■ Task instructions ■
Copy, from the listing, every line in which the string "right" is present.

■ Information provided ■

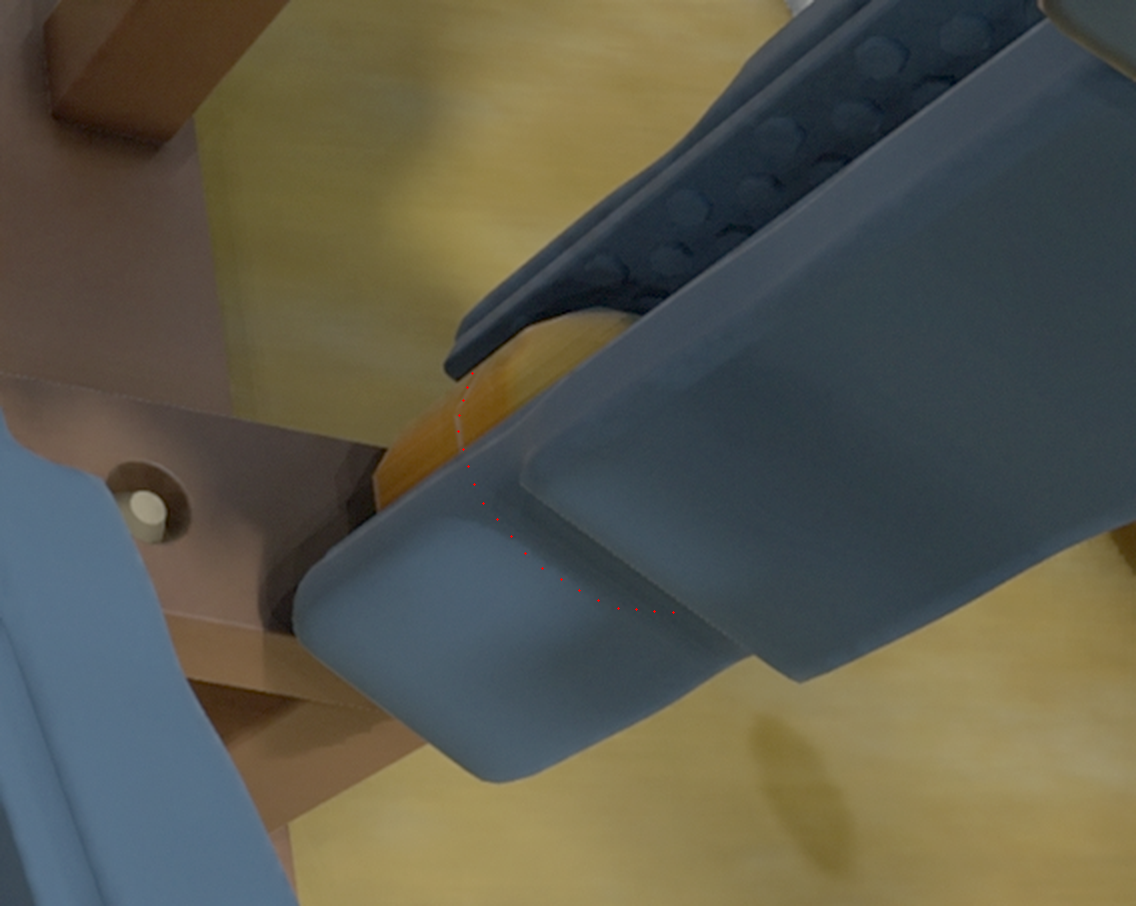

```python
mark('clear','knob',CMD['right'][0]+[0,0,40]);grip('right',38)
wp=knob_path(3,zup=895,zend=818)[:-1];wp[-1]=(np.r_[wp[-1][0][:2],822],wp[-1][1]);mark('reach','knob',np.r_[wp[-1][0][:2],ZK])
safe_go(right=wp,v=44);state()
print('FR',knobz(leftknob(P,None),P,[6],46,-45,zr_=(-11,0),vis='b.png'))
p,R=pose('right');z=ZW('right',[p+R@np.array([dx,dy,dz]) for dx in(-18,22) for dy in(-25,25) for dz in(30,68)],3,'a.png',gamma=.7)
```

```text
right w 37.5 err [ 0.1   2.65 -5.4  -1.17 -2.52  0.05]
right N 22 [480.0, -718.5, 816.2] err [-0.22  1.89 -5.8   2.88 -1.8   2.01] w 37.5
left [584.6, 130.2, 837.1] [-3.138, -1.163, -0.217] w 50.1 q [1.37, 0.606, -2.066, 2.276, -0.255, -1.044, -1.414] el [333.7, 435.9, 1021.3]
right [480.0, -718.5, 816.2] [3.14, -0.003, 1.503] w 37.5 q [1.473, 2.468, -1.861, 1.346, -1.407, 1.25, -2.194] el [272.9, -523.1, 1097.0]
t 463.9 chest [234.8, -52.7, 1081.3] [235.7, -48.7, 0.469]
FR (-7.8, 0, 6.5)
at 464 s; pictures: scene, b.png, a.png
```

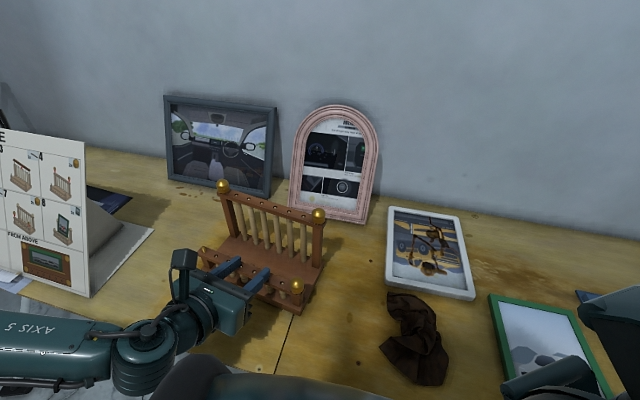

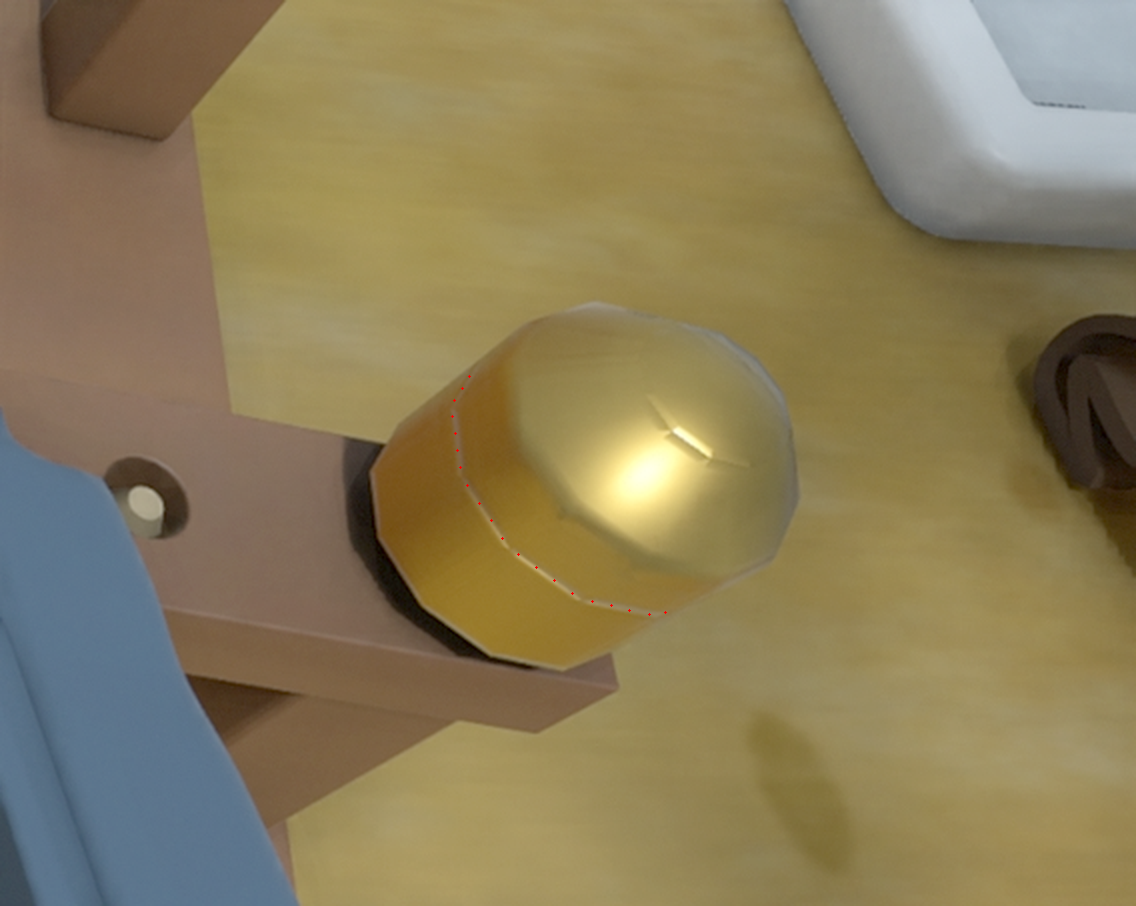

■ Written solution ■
mark('clear','knob',CMD['right'][0]+[0,0,40]);grip('right',38)
safe_go(right=wp,v=44);state()
p,R=pose('right');z=ZW('right',[p+R@np.array([dx,dy,dz]) for dx in(-18,22) for dy in(-25,25) for dz in(30,68)],3,'a.png',gamma=.7)
right w 37.5 err [ 0.1   2.65 -5.4  -1.17 -2.52  0.05]
right N 22 [480.0, -718.5, 816.2] err [-0.22  1.89 -5.8   2.88 -1.8   2.01] w 37.5
right [480.0, -718.5, 816.2] [3.14, -0.003, 1.503] w 37.5 q [1.473, 2.468, -1.861, 1.346, -1.407, 1.25, -2.194] el [272.9, -523.1, 1097.0]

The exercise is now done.